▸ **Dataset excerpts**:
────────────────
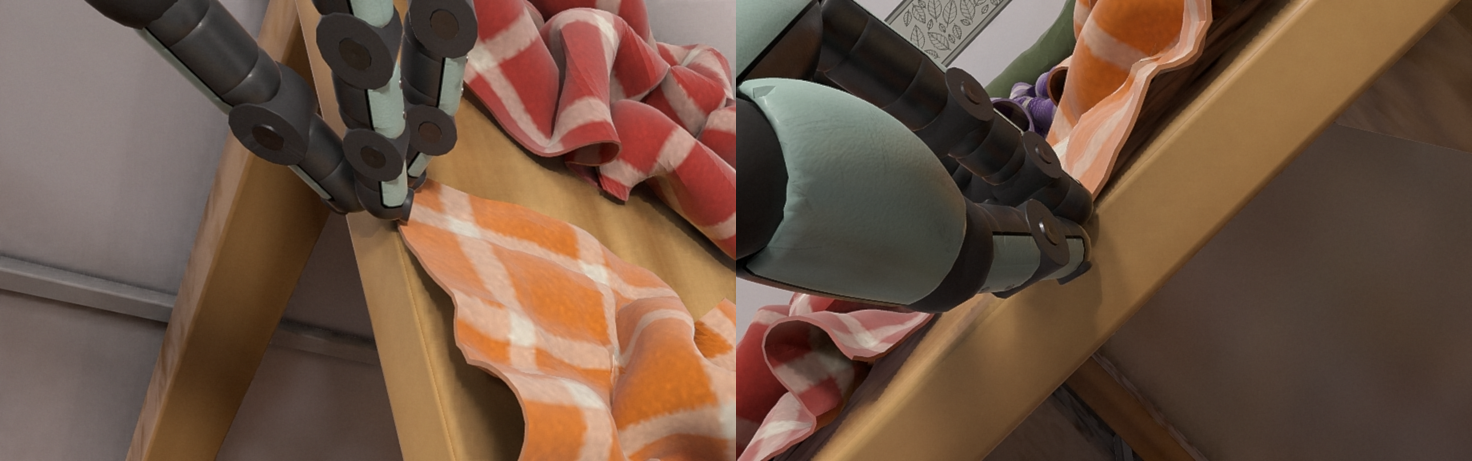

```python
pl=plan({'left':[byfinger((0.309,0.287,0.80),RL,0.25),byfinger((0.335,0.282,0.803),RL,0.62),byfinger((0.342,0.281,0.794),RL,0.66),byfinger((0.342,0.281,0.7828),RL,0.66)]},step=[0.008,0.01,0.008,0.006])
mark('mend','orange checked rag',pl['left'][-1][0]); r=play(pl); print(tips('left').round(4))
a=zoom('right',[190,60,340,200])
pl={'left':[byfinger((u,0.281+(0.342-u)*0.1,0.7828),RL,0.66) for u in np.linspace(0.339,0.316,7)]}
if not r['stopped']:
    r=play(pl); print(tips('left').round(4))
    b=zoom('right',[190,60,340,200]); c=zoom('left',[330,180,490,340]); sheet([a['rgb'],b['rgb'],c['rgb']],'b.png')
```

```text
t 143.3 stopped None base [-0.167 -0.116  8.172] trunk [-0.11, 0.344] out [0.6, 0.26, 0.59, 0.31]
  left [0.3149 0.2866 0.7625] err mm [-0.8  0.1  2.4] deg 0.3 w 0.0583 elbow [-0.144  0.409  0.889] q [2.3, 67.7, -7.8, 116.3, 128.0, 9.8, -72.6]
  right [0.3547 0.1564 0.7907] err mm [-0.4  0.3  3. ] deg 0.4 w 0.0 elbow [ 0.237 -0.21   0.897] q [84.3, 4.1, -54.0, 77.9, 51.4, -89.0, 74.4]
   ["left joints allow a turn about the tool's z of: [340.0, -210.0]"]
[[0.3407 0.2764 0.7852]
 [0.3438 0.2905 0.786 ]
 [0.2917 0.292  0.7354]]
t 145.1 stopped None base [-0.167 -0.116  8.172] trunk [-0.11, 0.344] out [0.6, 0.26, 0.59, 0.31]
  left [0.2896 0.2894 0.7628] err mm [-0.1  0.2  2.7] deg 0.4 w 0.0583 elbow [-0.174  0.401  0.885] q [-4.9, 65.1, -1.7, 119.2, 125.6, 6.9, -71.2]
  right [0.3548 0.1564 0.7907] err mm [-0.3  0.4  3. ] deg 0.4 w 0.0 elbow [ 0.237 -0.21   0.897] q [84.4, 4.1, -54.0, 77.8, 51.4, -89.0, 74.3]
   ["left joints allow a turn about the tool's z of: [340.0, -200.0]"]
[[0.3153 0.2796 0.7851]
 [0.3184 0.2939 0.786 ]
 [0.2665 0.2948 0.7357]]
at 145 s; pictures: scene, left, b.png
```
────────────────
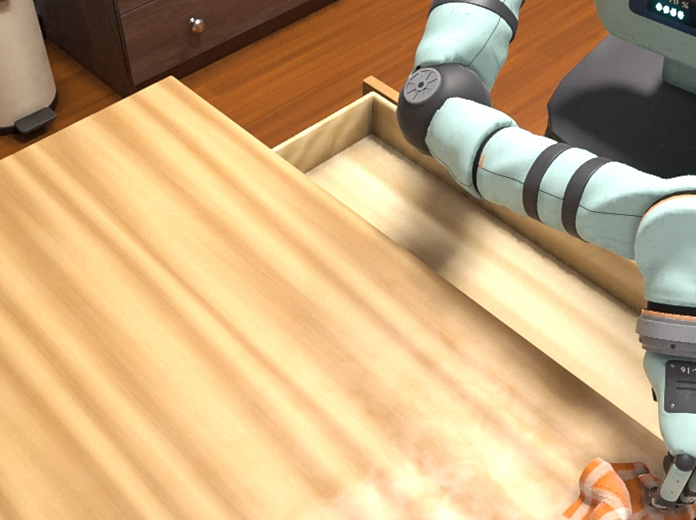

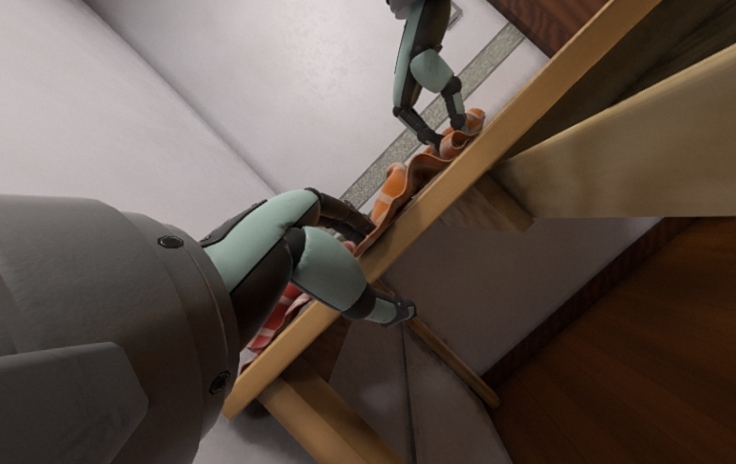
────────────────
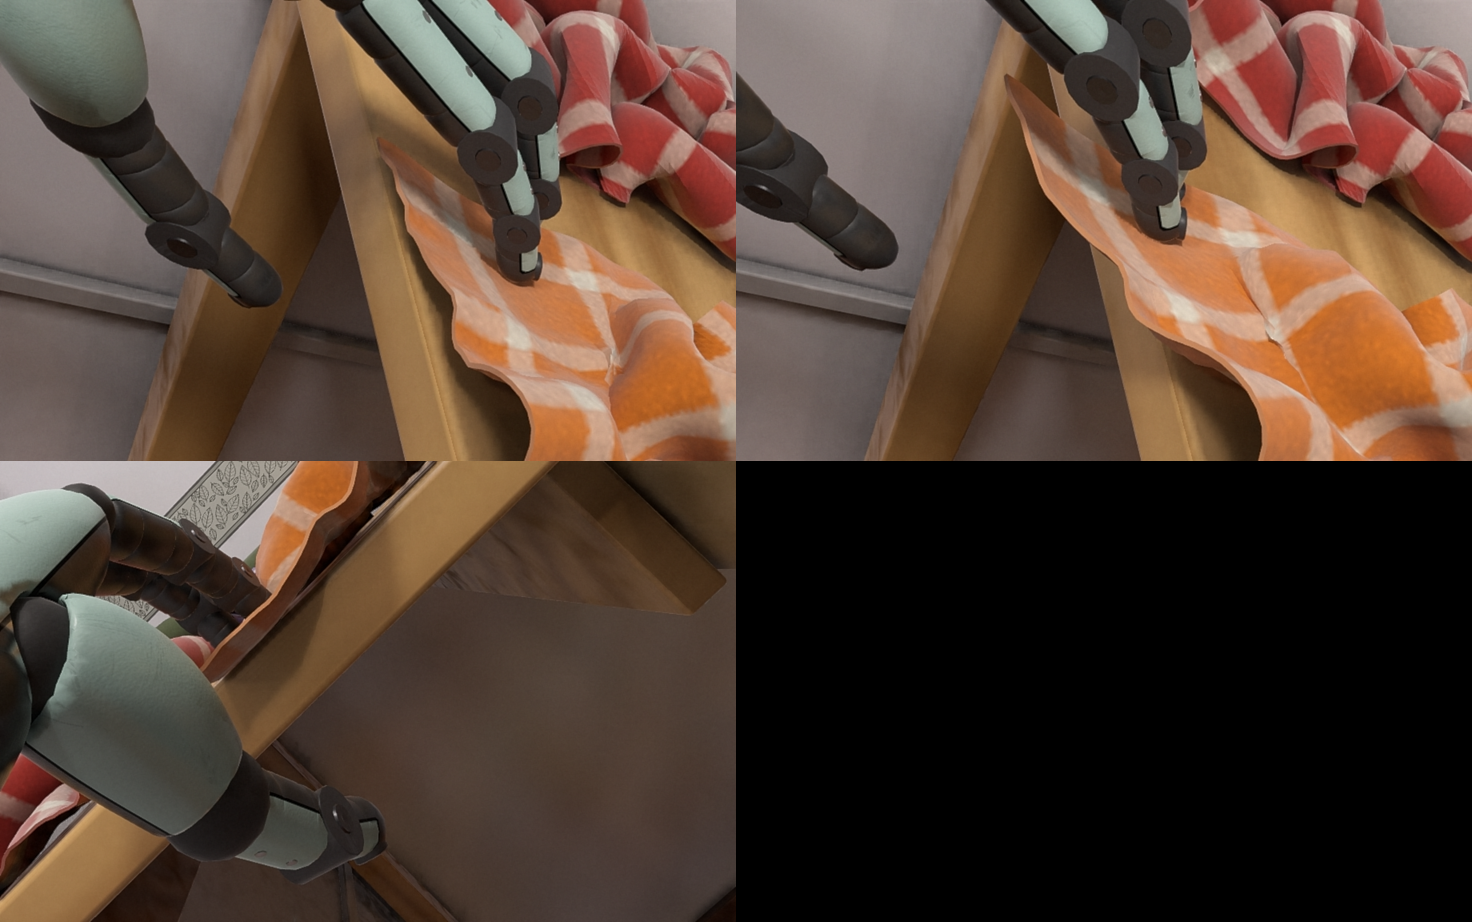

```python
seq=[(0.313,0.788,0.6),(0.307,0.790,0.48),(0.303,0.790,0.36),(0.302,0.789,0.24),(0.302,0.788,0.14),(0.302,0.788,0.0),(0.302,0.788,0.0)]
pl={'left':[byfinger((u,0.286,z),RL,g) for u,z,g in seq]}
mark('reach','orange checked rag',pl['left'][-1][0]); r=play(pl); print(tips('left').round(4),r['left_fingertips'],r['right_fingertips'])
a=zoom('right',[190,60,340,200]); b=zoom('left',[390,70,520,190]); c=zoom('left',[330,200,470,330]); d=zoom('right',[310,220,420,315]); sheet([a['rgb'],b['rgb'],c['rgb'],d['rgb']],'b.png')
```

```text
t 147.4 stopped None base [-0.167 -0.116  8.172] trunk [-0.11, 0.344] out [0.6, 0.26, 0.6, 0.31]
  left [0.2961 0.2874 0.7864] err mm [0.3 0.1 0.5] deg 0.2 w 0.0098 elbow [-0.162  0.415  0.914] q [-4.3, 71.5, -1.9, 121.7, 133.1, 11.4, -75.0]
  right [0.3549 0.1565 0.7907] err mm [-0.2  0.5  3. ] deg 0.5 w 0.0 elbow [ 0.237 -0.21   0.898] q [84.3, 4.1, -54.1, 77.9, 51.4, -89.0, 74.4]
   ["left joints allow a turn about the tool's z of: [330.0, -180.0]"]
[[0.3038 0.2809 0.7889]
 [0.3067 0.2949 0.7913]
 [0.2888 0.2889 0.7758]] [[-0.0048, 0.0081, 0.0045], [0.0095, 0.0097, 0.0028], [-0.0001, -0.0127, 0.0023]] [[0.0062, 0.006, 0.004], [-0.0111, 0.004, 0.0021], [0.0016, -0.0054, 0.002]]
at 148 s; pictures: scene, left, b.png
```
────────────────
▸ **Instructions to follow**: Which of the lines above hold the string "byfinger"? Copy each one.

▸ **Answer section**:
pl=plan({'left':[byfinger((0.309,0.287,0.80),RL,0.25),byfinger((0.335,0.282,0.803),RL,0.62),byfinger((0.342,0.281,0.794),RL,0.66),byfinger((0.342,0.281,0.7828),RL,0.66)]},step=[0.008,0.01,0.008,0.006])
pl={'left':[byfinger((u,0.281+(0.342-u)*0.1,0.7828),RL,0.66) for u in np.linspace(0.339,0.316,7)]}
pl={'left':[byfinger((u,0.286,z),RL,g) for u,z,g in seq]}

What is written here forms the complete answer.